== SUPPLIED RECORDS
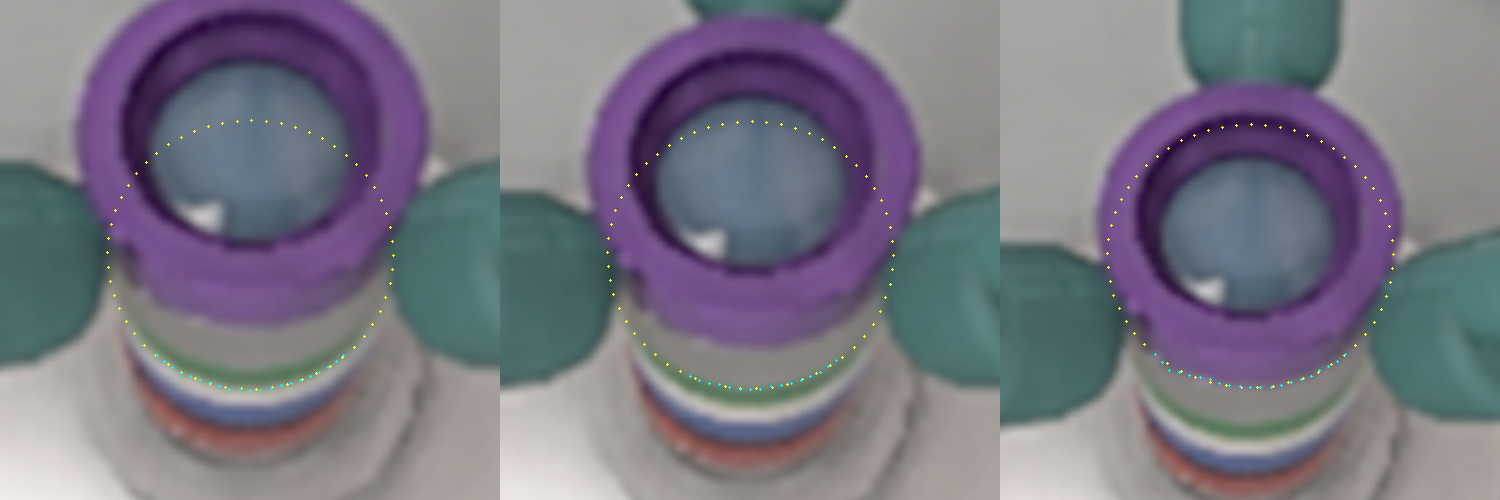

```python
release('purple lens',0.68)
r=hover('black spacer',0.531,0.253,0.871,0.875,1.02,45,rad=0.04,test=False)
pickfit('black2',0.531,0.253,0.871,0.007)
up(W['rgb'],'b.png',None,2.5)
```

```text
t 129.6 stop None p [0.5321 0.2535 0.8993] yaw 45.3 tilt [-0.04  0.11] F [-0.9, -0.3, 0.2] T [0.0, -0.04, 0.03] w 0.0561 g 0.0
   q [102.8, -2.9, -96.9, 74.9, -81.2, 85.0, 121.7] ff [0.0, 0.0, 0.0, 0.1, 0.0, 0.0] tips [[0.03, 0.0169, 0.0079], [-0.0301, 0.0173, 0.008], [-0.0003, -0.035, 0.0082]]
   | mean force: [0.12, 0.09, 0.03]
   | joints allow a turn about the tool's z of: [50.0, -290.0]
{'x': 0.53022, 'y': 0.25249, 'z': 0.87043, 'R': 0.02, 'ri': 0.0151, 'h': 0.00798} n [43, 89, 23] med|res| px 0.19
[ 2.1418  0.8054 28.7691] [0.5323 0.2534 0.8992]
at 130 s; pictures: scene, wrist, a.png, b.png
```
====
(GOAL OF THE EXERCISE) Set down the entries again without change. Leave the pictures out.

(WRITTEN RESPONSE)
```python
release('purple lens',0.68)
r=hover('black spacer',0.531,0.253,0.871,0.875,1.02,45,rad=0.04,test=False)
pickfit('black2',0.531,0.253,0.871,0.007)
up(W['rgb'],'b.png',None,2.5)
```

```text
t 129.6 stop None p [0.5321 0.2535 0.8993] yaw 45.3 tilt [-0.04  0.11] F [-0.9, -0.3, 0.2] T [0.0, -0.04, 0.03] w 0.0561 g 0.0
   q [102.8, -2.9, -96.9, 74.9, -81.2, 85.0, 121.7] ff [0.0, 0.0, 0.0, 0.1, 0.0, 0.0] tips [[0.03, 0.0169, 0.0079], [-0.0301, 0.0173, 0.008], [-0.0003, -0.035, 0.0082]]
   | mean force: [0.12, 0.09, 0.03]
   | joints allow a turn about the tool's z of: [50.0, -290.0]
{'x': 0.53022, 'y': 0.25249, 'z': 0.87043, 'R': 0.02, 'ri': 0.0151, 'h': 0.00798} n [43, 89, 23] med|res| px 0.19
[ 2.1418  0.8054 28.7691] [0.5323 0.2534 0.8992]
at 130 s; pictures: scene, wrist, a.png, b.png
```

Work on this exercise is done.